Dünyada varlık sahasında hüküm sürerken, bedenimiz ruhumuzun kafesi hâline gelir. Ruh, sıkışıp kalmış; sanki sadece cesedimizi ayakta tutmakla görevliymiş gibi. Hâlbuki bir çıksa o ceset kafesinden, her şey bitecekmiş hissi dolaşır zihnimizde. Dünyaya sığamayan benliğimiz, haddini aşmaya başlar; ruhunu ezdikçe ezer, oksijensiz bırakır, köleleştirir.
Oysa asıl varlık sebebimiz ruhumuzdur. Biz ise onu hapsetmeye, hatta görmezden gelmeye meylederiz. Bedenimize ise elden geldiğince kıymet verir, sarar sarmalarız. Dışarıdan gelen iltifatlar, şöhret hırsı, beğenilme arzusu ve alkış yağmuru nefsimizi şişirdikçe şişirir. Aynada gördüğümüz yalancı suretimize övgüler yağdırır, heva ve heveslerimize esir oluruz. Ruh ise karanlıkta kalır.

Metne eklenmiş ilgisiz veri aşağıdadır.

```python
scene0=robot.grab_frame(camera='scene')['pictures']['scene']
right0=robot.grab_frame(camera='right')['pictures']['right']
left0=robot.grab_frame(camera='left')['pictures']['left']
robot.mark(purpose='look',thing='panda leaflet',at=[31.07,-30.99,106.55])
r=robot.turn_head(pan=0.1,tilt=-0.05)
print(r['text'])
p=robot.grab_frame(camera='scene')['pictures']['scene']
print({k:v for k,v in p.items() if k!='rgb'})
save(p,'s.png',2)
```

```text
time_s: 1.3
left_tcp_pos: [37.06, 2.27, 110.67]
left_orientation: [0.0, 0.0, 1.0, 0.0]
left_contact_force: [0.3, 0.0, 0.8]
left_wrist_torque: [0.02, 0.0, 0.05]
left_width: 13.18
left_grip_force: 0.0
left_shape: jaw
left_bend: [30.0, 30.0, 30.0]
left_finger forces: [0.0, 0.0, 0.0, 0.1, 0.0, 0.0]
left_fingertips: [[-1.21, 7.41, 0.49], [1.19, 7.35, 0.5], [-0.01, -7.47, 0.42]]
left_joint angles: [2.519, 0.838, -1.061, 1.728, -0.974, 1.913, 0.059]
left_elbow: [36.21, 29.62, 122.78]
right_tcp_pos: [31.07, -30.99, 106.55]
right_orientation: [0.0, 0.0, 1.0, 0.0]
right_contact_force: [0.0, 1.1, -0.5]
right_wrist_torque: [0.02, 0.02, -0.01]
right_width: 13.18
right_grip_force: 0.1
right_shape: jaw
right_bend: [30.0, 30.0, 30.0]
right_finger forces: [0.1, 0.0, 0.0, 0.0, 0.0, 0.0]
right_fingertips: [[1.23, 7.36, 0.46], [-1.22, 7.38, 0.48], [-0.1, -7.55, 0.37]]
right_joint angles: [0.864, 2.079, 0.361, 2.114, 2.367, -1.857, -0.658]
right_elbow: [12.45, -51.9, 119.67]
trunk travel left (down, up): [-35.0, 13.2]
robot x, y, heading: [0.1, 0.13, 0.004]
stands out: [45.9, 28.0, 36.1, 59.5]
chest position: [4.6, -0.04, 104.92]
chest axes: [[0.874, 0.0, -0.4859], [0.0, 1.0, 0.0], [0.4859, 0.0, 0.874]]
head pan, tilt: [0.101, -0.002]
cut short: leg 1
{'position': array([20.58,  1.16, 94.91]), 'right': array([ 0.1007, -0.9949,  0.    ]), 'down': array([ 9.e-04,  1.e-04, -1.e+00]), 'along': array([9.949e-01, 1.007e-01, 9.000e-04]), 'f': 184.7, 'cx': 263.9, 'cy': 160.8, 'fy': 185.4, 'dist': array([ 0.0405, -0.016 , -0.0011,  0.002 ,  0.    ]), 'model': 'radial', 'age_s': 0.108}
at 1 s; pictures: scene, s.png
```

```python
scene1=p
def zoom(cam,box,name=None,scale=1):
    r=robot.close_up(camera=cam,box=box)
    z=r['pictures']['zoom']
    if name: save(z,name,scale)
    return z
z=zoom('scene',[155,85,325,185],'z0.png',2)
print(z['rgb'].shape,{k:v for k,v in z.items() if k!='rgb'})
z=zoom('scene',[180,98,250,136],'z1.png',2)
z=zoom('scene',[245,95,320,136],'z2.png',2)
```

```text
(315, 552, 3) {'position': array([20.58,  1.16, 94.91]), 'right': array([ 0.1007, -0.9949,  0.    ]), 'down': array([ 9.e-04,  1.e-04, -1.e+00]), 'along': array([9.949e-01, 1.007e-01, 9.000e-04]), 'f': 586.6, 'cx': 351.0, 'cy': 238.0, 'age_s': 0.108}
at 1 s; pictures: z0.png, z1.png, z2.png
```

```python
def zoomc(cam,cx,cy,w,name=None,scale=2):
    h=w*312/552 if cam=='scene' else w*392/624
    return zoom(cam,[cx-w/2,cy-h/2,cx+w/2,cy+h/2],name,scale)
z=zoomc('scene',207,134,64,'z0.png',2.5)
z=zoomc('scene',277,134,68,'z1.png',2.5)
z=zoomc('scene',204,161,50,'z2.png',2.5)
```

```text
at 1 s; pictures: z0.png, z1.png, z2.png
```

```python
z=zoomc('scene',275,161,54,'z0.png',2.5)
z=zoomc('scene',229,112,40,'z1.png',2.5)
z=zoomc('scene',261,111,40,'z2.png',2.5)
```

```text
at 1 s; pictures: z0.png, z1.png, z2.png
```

Dünyanın geçici olduğunu unutup ebedi yaşayacakmış gibi tutkularımıza meftun oluruz. Her gün aynı tempoda kalkar, yürür, konuşur, çalışır, uyuruz; tıpkı duvardaki saatin ne bir geri ne bir ileri gidişi gibi. Ömrümüz, Yaratan’dan habersiz, dışı süslü içi boş bir şekilde geçer. Her saniye aleyhimize işler; hırslarımız gözlerimizi kör eder.
Oysa bu hâl, ruhun çığlığıdır. Çünkü ruh Rabbini bilir; bedenin yanlış yollarda direksiyon salladığını fark eder. Öyleyse ne yapmalı?
Bize üç beden büyük gelen bu dünyalık libası çıkarmalıyız. Hakiki ölçümüze uygun kisveyi giymeliyiz. Onu da dünyalık heva ve heveslerin tozundan, kirinden arındırmalıyız. O elbise; hem dünyamızı hem ahiretimizi kurtaracak ziynetlerle dokunmuş, ruhumuza nefes aldıran, kalp ve vicdan penceresiyle işlenmiş olmalıdır.
Bunu üzerimize giydiğimizde, buz parçası hükmündeki nefsimizi hakikat havuzuna atıp eritiriz. O zaman hayatımız mana bulur; beş para etmeyen arzularımızdan sıyrılır, paha biçilmeyen elmaslar kazanırız. Bu elmaslar ancak, âlemlere rahmet olarak gönderilen Efendimiz’in sünnet-i seniyyesi ve mucizeli Kur’ân-ı Kerîm’dir.
Koca dünya içinde bir zerre olan benliğimizi, kâinata hükmeden Rabbin yolunda eritmeliyiz ki, ahirette altından ırmaklar akan cennette sümbüllenmek için yerimiz olsun. Aklımızı başımızdan alan hayvani arzularımızdan vazgeçip, hakikatle yoğrulan mahiyetimizin bilincine varmalıyız.
Bize verilen en büyük nimetlerden olan aklımızı, hak yolunda kullanmaya gayret etmeliyiz. Bunun yolu ise, gözümüze örümcek ağı gibi örülen dünyanın zayıf, basit işlerinin yönünü çevirip onları daha kuvvetli ve anlamlı hâle getirmektir. O çapak misali ağı gözümüzden silmeli, hakikate yönelmeliyiz.
“Dünya madem fânidir; değmiyor alâka-i kalbe.”
(Mektubat, sh. 88)
Öyleyse, dünyadayken yaptığımız işleri bâkileştirmek için O’na rücu etmeli, O’na dayanmalı ve O’nun adıyla başlamalıyız her işe ve her nefese. Hatalarımızdan sakınmalı, tövbe kapısını görmezden gelmemeliyiz. Çünkü O, Rahman ve Rahîm’dir; sonsuz merhamet ve şefkat sahibidir. O, Gafûr’dur, Afuv’dur; çokça bağışlayan ve affedendir. Günahlarımızla da sevaplarımızla da O’nun dairesine girmeli ve daima O’ndan ümitvar olmalıyız.